The median age in the city was 35.2 years. 25.4% of residents were under the age of 18; 7.5% were between the ages of 18 and 24; 30.4% were from 25 to 44; 26% were from 45 to 64; and 10.7% were 65 years of age or older. The gender makeup of the city was 49.3% male and 50.7% female.

===2000 census===
As of the census of 2000, there were 2,755 people, 966 households, and 732 families living in the city. The population density was 1,035.5 PD/sqmi. There were 1,015 housing units at an average density of 381.5 /sqmi. The racial makeup of the city was 92.92% White, 0.25% African American, 1.38% Native American, 0.65% Asian, 0.04% Pacific Islander, 0.91% from other races, and 3.85% from two or more races. Hispanic or Latino of any race were 4.17% of the population.

There were 966 households, out of which 43.7% had children under the age of 18 living with them, 56.7% were married couples living together, 13.3% had a female householder with no husband present, and 24.2% were non-families. 18.4% of all households were made up of individuals, and 6.3% had someone living alone who was 65 years of age or older. The average household size was 2.85 and the average family size was 3.23.

In the city, the population was spread out, with 33.0% under the age of 18, 7.7% from 18 to 24, 30.5% from 25 to 44, 21.3% from 45 to 64, and 7.5% who were 65 years of age or older. The median age was 33 years. For every 100 females, there were 95.9 males. For every 100 females age 18 and over, there were 93.2 males.

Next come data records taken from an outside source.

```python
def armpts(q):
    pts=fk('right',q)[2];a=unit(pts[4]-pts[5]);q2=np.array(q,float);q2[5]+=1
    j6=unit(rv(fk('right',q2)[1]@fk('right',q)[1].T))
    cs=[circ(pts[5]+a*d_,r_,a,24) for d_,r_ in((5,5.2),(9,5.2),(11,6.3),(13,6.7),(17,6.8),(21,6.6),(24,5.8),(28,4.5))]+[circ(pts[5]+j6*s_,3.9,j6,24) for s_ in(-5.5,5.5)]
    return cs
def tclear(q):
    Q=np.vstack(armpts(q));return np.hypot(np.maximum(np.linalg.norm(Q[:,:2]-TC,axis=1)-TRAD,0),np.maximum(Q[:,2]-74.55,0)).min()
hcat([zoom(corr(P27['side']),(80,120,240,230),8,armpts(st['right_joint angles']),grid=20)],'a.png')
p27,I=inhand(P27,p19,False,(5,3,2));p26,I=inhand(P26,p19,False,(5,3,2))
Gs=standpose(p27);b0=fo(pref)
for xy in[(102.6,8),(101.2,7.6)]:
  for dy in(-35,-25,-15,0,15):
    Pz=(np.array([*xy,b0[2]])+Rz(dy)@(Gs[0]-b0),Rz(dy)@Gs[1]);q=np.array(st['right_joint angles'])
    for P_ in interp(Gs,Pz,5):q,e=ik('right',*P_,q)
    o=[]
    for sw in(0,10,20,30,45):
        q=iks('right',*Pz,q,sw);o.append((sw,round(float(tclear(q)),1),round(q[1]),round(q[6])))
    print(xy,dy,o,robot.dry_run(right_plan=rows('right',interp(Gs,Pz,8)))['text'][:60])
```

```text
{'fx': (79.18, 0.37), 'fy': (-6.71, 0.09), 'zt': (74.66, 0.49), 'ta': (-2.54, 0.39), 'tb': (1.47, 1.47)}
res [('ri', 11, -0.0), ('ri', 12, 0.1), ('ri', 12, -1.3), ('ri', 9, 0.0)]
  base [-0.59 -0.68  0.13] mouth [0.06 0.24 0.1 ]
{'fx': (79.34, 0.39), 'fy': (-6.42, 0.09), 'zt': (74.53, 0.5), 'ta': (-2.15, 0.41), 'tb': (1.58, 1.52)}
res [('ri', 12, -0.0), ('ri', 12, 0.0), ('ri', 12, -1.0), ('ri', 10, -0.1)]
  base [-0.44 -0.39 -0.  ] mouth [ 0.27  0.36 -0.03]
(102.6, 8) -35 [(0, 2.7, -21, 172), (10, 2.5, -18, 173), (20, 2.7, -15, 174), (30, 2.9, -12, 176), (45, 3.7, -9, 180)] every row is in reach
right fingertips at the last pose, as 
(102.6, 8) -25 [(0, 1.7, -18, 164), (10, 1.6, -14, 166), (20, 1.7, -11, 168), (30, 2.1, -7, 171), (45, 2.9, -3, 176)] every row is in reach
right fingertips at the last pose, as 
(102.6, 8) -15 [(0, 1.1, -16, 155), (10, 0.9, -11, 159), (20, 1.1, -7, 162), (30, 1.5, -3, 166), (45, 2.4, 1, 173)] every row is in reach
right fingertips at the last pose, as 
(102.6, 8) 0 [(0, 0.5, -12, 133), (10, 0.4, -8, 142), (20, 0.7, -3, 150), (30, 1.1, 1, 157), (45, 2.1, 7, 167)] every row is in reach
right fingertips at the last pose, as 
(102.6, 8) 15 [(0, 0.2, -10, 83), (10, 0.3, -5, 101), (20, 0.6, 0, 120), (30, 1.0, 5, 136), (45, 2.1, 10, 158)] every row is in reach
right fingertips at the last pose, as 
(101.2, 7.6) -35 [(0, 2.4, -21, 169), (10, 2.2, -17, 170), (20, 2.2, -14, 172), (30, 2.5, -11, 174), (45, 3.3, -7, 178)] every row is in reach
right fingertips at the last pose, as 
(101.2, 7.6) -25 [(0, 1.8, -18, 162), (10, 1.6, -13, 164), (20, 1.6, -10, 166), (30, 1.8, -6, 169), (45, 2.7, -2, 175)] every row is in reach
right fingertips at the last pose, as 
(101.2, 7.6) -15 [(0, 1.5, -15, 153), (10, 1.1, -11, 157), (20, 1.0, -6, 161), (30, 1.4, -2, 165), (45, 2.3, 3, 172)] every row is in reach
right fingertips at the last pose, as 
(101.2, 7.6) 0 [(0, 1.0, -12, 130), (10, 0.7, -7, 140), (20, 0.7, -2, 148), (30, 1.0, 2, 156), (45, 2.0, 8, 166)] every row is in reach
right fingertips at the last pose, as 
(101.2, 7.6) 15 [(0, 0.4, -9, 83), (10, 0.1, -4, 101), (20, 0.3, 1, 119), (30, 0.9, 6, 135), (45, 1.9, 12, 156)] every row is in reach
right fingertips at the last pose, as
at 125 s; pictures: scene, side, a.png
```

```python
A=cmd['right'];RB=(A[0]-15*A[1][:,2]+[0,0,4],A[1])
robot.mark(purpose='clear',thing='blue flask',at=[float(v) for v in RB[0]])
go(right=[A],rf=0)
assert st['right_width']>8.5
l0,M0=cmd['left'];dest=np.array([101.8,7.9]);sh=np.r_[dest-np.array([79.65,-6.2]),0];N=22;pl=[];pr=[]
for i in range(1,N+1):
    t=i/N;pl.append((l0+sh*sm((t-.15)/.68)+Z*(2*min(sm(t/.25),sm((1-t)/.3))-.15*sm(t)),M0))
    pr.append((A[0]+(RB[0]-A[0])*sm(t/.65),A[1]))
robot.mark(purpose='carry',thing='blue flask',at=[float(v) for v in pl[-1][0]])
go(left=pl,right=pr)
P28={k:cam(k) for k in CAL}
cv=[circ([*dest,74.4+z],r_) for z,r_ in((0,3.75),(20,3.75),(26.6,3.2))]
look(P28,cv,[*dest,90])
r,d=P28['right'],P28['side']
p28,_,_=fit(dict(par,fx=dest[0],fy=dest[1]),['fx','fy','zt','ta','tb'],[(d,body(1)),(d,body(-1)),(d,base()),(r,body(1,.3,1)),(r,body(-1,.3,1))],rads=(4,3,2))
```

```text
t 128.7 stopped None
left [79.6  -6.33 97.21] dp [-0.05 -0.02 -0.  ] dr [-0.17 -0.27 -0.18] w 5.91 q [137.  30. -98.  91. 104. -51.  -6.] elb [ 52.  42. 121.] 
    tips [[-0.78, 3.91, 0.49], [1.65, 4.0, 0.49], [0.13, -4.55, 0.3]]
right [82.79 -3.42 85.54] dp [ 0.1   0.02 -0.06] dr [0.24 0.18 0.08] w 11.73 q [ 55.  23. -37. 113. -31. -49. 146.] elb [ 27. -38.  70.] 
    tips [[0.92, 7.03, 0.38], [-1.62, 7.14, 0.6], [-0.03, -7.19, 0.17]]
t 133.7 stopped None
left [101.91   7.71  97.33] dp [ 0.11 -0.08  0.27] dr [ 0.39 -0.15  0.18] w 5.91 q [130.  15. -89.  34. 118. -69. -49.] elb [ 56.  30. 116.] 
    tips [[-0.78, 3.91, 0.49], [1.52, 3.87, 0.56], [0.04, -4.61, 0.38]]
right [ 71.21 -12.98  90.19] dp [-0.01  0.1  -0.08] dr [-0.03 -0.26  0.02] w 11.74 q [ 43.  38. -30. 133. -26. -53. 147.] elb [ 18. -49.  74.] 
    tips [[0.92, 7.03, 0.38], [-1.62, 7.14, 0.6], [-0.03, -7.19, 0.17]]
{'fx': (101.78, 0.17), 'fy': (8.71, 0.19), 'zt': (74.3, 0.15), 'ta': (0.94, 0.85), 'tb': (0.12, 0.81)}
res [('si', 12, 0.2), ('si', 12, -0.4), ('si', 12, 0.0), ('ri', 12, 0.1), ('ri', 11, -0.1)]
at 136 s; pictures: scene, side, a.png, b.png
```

The median income for a household in the city was $37,326, and the median income for a family was $40,909. Males had a median income of $33,897 versus $18,730 for females. The per capita income for the city was $16,239. About 11.4% of families and 9.7% of the population were below the poverty line, including 16.2% of those under age 18 and 7.2% of those age 65 or over.

==Education==
The community is in the Fern Ridge School District 28J. This includes Veneta Elementary School and West Lane Charter School.